A red scaled dragon entered my cave and I sighed with relief. I came out of the shadows and he jumped back at the sight of me appearing out of nowhere.

"You are seriously really good at that shadow walker spell... That spell is one of those ones where everyone has so much trouble mastering it... But not you. You really are something special Ekiria." Said Raziel. Raziel was my betrothed. We were destined to be mates... It was just 'the way of the dragon' and we had to follow it.

"Thanks Raz... You would not believe what the Wise Elders told me..." I said. His ears perked up and he smiled. Even though we were to be mates, Raziel (or as I call him, Raz) and I have been the best of friends. He was the only dragon I could tell anything to and he wouldn't change his thoughts of me.

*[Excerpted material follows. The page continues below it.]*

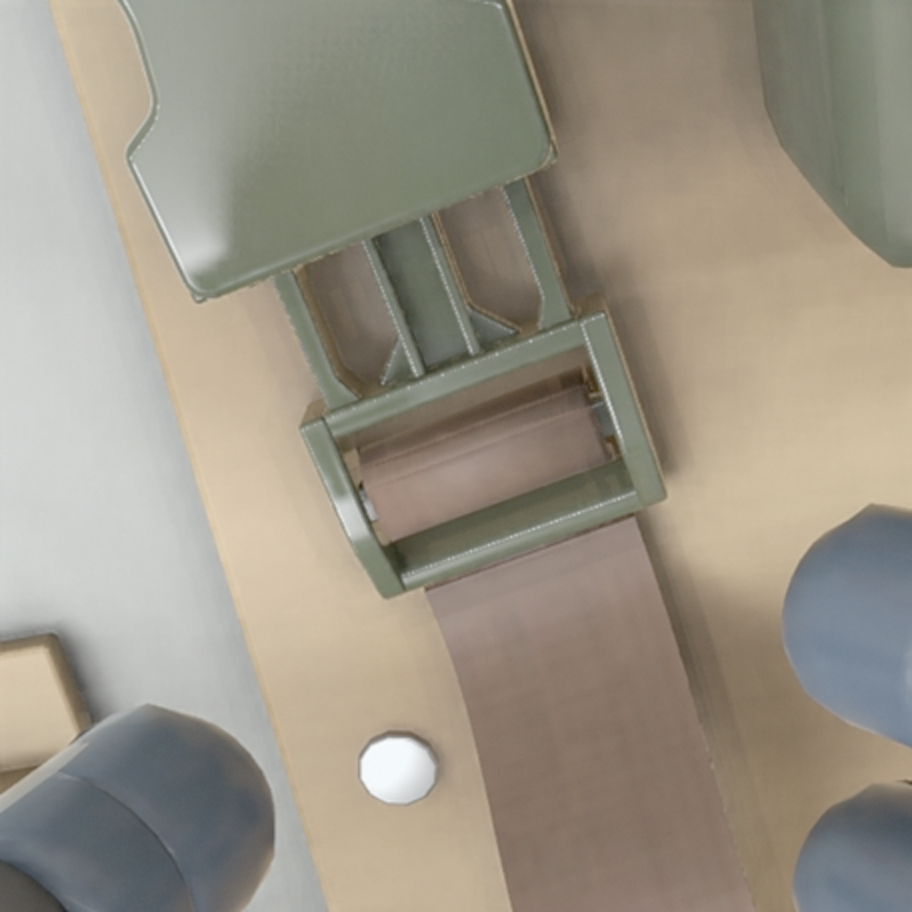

He laughed at my words and he said, "ooh... They got you for putting rabbit feces in the trainers lunch didn't they..." I nodded but then looked away. He must've noticed that something was wrong, like he always does, because he put one of his claws on top of mine. "You know you can tell me anything Ria... What's wrong?" He asked. I sighed and looked at him.

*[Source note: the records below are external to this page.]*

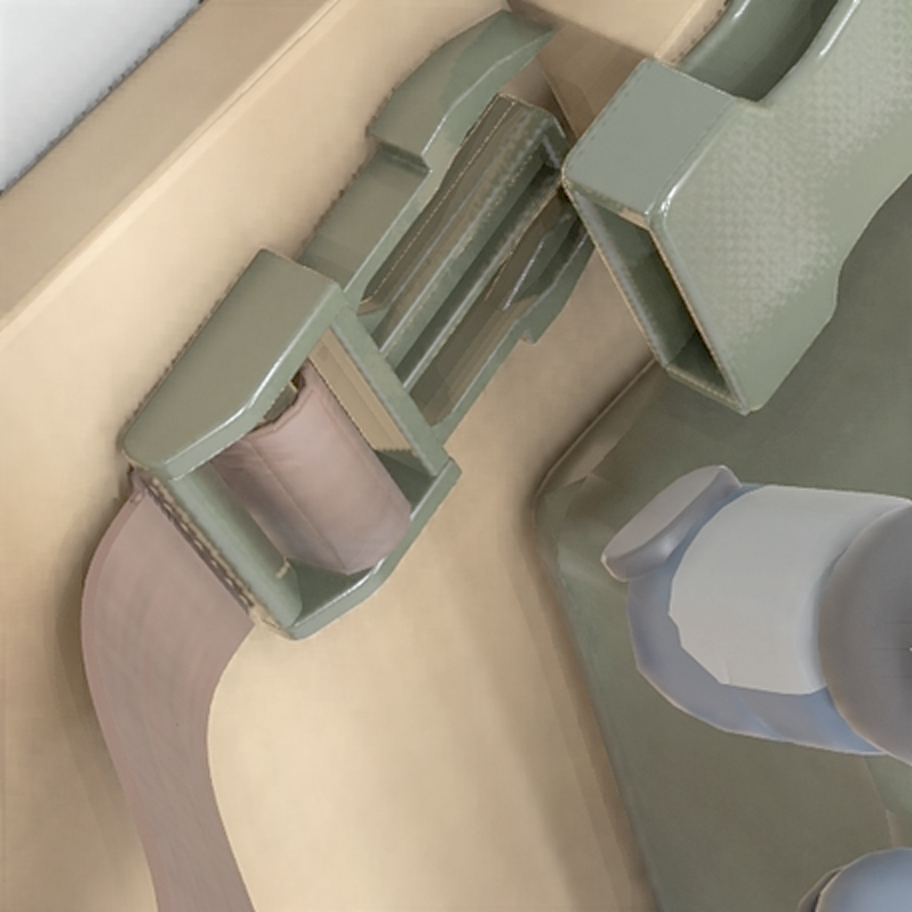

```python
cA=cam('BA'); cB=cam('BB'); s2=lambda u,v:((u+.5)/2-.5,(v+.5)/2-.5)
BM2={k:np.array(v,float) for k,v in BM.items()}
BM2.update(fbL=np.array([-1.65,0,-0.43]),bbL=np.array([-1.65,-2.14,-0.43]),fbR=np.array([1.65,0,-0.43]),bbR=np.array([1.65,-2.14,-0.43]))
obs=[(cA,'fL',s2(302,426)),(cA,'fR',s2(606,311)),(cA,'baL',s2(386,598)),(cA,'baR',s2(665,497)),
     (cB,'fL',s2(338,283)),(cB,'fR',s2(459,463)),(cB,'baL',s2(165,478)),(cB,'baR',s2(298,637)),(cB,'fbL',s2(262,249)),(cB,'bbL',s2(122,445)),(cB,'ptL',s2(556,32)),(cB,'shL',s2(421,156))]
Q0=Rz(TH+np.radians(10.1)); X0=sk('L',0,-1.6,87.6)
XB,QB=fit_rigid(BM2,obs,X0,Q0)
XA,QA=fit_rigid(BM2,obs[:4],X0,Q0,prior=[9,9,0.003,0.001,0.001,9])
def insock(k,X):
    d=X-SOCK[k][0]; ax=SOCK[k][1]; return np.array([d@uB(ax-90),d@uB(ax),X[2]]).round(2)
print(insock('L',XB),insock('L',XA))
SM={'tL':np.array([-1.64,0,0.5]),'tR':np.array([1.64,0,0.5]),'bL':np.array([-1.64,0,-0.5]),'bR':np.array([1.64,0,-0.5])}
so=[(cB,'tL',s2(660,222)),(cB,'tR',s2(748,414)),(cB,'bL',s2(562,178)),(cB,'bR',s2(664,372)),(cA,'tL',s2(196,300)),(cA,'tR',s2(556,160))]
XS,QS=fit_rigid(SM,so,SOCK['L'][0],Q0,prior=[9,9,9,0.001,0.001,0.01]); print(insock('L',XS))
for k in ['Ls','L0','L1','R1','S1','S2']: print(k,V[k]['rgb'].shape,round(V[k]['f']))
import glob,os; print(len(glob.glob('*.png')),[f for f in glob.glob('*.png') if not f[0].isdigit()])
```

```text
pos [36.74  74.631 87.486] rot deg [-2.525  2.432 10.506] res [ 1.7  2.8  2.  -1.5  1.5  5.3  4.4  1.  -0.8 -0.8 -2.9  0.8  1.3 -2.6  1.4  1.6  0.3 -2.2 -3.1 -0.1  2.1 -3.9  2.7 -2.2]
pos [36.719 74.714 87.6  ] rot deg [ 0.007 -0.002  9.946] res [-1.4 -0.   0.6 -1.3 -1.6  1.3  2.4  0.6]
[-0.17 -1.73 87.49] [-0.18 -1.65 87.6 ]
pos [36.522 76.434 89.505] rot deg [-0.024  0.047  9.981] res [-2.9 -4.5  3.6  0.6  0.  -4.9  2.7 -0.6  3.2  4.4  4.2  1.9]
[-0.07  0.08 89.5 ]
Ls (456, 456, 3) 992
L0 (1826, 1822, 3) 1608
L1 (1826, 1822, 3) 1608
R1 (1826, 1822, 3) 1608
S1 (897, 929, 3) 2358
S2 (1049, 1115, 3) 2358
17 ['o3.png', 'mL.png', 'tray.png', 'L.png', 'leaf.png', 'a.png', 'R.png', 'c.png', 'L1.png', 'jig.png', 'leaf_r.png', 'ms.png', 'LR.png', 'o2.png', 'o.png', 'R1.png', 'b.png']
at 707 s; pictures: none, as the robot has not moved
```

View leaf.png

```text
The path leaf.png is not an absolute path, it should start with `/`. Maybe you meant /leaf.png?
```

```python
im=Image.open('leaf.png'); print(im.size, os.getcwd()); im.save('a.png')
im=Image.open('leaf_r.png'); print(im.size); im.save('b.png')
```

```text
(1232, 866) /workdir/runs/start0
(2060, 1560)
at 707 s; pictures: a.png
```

"I-I" I started. But something inside of me was holding me back and I just couldn't get the words out. I removed my claw from beneath his and I went to go lay on the floor. I threw my body into a corner and huddled close to it as I let the tears freely fall. A dragon hardly ever cries. Our tears are like acid and if we cry too much it could scar our scales for life.

Raz slowly walked over to me and lay down next to me. "What is it Ria?" He asked again, this time his voice filled with worry.

"I'm a Dark Dragon..." I whispered quietly. I knew he heard me though, because I felt his warm body go still. I lifted my head from the ground and looked up at Raziel. His face was expressionless... I stood up and walked out into the rain, and I let the tears fall freely from my eyes once again. It didn't burn as much out here because the rain was washing them away.

I felt two wings wrap around me and I felt Raz put his head on my neck. "It doesn't matter... You are my mate. It is destiny, and I will take an oath that says I will be with you always when it is official." I hear him whisper. Our tails intertwined with one another and we stayed this way for a good long while here in the rain.

I slowly pulled away from his grip and smiled at him. I walked back inside my cave and lay down on the floor once more. I looked around my cave again and I winced at all the claw marks on the walls. I stared at each one with complete and utter sadness. Every time I was messed with at my studies I made a mark on my wall.

I was always being pranked and having spells casted on me. One time I got the lier spell casted on me when I was about to take my oral exam. Lets just say that exam I failed... Horribly... And I nearly got sent to the elders...

Then again, I was always being sent to the WED. Seriously... I've been there about 300 times in the past spin... ((Spin means year))

I know I'm a bad influence to all the younglings... I should be more proper and stuff like that. But I know that I just don't belong here. I shouldn't be becoming a Great Dragon. It is forbidden for a dark dragon to become a great dragon. It just isn't me. I shouldn't be trusted with that big of a job... It's too much responsibility that I won't be able to handle.

I quickly stood up from my place beside Raziel and walked towards the entrance to my cave. I want to go beyond the Dragon Realm. But how? I am forbidden to leave the Dragon Realm. I'm stuck here all my life. I wish that there could be some way for me to change that. I know that I cannot. It is the way of the dragon and it has been for millions of years. I couldn't possibly do something to change that... Or... Could I?